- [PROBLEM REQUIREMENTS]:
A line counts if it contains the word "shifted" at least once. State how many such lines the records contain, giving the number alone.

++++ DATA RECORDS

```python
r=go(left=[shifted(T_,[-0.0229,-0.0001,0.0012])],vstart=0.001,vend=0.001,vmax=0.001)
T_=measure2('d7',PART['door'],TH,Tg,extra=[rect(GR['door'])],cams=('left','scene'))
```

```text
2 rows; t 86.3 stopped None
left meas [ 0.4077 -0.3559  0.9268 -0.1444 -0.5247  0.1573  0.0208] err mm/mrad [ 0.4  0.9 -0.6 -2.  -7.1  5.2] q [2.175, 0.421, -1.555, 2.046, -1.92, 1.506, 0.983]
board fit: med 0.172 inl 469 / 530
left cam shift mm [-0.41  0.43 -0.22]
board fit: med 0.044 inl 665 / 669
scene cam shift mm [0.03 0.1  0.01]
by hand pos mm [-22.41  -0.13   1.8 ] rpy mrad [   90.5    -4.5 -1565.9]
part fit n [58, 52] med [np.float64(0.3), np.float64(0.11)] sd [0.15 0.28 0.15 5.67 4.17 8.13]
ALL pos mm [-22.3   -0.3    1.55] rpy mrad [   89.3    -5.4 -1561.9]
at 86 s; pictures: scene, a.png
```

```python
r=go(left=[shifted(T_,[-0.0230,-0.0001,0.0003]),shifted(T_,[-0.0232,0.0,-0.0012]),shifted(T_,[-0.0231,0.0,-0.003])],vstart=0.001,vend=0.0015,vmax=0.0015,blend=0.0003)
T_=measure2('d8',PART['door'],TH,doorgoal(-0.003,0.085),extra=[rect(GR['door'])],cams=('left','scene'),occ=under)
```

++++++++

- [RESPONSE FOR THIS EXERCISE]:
2